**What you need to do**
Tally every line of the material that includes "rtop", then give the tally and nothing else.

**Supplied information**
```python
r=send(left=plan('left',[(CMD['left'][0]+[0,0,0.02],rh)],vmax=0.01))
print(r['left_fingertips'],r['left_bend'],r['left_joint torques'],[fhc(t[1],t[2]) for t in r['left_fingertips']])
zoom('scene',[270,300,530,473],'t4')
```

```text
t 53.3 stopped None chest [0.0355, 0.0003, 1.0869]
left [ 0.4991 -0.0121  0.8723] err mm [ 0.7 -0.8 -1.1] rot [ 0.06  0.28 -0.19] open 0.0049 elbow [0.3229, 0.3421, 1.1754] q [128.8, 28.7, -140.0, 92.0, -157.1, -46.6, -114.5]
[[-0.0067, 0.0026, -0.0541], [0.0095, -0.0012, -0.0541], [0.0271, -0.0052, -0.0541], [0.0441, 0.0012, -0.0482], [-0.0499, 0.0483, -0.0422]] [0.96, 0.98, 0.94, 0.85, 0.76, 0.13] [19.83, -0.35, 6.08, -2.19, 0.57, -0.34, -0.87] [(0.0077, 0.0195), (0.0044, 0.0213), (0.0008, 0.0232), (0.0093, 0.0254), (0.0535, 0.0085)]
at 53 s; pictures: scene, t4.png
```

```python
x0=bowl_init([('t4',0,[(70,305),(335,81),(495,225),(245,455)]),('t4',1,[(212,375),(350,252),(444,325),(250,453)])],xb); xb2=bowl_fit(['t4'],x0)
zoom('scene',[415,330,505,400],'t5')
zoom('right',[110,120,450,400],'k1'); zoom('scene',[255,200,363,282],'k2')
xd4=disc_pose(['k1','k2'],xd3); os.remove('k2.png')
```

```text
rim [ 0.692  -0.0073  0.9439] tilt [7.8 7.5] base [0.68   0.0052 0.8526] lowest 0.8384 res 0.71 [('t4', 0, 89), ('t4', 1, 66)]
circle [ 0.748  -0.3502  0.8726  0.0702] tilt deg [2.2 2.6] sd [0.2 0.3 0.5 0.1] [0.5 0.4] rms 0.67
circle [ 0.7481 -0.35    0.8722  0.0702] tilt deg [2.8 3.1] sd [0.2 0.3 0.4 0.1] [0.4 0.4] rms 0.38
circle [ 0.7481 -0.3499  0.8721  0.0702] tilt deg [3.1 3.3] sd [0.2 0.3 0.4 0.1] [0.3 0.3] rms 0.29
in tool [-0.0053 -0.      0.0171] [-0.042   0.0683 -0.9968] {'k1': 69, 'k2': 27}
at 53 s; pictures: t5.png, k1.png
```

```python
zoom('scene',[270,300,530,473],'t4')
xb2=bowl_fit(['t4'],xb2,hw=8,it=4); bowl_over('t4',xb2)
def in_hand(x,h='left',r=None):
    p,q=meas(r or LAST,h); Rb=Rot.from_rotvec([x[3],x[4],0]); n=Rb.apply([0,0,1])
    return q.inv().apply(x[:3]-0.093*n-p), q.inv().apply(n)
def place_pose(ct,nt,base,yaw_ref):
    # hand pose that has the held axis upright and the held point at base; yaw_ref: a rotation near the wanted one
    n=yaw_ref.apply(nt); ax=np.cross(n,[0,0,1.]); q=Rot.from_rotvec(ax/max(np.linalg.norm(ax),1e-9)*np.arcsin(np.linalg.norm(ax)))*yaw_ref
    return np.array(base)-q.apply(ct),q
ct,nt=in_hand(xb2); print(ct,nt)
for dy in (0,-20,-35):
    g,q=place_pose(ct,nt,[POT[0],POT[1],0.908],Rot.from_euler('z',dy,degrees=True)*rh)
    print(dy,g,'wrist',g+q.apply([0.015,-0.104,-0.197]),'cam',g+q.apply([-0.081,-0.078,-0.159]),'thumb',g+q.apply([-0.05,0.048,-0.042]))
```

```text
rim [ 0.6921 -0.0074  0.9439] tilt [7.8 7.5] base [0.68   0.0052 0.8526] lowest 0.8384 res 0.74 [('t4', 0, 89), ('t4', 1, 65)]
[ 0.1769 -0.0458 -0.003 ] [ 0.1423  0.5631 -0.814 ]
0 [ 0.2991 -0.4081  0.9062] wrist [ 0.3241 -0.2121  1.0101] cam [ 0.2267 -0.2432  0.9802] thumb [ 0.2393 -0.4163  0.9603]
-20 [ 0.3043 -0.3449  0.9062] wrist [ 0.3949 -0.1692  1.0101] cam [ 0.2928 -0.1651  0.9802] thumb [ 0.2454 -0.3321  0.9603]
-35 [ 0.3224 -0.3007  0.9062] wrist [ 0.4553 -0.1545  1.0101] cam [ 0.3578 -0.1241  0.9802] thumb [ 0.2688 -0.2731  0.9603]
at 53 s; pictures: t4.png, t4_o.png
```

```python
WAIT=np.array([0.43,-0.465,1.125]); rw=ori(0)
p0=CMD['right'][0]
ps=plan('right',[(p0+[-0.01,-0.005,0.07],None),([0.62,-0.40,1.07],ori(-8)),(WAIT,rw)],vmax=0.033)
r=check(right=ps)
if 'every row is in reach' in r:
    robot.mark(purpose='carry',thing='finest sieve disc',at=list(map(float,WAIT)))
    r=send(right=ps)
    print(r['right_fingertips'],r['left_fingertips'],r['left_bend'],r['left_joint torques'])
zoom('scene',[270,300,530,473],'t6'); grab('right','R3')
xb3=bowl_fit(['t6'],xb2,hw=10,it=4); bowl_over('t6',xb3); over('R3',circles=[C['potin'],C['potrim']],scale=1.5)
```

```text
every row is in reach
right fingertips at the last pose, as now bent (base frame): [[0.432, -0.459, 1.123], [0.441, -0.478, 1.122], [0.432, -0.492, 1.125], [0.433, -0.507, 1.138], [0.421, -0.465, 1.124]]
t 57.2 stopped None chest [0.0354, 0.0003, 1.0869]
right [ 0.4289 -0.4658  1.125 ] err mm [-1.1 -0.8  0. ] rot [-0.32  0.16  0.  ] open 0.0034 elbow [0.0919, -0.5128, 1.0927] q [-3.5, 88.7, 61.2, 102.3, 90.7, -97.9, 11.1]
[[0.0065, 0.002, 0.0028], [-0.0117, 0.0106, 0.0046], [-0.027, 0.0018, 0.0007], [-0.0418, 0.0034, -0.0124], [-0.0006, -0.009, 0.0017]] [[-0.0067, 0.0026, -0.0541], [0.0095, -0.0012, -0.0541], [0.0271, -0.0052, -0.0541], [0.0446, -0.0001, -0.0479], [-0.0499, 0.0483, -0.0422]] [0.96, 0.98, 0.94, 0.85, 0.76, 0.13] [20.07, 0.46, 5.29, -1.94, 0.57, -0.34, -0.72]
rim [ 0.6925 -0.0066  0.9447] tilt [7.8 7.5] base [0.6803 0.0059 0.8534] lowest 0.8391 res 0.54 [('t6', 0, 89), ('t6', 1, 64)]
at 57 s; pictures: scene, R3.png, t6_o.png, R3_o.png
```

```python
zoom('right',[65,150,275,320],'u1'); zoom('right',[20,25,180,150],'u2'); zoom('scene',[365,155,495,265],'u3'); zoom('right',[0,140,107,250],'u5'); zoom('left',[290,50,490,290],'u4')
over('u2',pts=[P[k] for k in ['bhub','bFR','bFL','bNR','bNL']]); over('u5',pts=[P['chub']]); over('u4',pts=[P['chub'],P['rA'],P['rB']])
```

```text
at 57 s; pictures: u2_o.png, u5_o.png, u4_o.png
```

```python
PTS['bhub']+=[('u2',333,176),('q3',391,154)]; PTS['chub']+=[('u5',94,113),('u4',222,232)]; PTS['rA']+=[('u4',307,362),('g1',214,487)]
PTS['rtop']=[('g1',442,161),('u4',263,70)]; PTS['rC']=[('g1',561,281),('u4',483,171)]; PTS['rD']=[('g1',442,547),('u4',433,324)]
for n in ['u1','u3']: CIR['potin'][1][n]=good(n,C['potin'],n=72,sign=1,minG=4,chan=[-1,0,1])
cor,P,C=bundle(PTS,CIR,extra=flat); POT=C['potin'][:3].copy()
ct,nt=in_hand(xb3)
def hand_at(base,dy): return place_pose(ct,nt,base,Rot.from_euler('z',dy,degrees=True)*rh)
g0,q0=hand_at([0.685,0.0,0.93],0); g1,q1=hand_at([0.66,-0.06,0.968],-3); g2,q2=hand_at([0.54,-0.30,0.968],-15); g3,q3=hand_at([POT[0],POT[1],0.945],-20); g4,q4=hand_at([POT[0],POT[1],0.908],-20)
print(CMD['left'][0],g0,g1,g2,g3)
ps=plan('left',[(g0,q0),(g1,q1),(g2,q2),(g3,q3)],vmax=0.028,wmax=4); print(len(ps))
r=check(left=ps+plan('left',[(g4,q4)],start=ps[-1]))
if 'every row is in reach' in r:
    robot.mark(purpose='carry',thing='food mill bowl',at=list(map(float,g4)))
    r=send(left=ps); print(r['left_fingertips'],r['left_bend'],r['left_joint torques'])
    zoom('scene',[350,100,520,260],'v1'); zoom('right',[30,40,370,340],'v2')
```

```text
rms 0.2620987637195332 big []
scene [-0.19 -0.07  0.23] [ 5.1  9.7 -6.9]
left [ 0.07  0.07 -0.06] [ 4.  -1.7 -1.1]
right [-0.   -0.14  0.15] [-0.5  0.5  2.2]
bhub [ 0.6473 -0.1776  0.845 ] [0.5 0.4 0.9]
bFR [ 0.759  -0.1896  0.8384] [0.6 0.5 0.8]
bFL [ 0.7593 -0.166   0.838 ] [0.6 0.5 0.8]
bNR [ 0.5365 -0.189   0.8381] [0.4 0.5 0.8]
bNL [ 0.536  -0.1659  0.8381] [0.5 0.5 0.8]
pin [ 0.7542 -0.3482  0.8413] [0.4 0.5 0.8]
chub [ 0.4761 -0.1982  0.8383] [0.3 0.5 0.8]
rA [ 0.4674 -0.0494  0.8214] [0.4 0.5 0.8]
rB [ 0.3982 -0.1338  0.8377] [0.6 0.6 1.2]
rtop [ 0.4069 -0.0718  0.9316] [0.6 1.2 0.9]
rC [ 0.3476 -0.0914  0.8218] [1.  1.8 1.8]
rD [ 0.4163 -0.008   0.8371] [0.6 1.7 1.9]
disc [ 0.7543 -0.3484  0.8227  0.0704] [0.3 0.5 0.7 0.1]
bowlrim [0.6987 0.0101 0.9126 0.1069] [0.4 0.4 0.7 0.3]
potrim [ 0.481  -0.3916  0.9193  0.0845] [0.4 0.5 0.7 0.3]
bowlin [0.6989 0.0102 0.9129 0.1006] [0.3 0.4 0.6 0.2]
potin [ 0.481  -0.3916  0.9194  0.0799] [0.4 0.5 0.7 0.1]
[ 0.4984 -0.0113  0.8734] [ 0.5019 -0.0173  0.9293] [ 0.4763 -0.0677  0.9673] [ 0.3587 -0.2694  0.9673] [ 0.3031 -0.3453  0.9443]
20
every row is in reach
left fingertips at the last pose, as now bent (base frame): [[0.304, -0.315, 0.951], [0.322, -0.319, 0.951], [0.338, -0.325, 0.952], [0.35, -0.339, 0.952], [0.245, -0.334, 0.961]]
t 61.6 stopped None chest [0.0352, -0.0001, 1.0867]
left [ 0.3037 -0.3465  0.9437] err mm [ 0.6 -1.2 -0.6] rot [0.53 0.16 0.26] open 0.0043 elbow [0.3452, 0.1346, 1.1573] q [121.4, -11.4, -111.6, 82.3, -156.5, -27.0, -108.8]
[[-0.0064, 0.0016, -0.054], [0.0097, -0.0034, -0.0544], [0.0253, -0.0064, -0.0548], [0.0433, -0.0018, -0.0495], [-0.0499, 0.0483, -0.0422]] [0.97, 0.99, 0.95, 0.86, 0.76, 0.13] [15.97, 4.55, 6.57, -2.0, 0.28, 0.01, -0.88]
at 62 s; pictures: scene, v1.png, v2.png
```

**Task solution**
2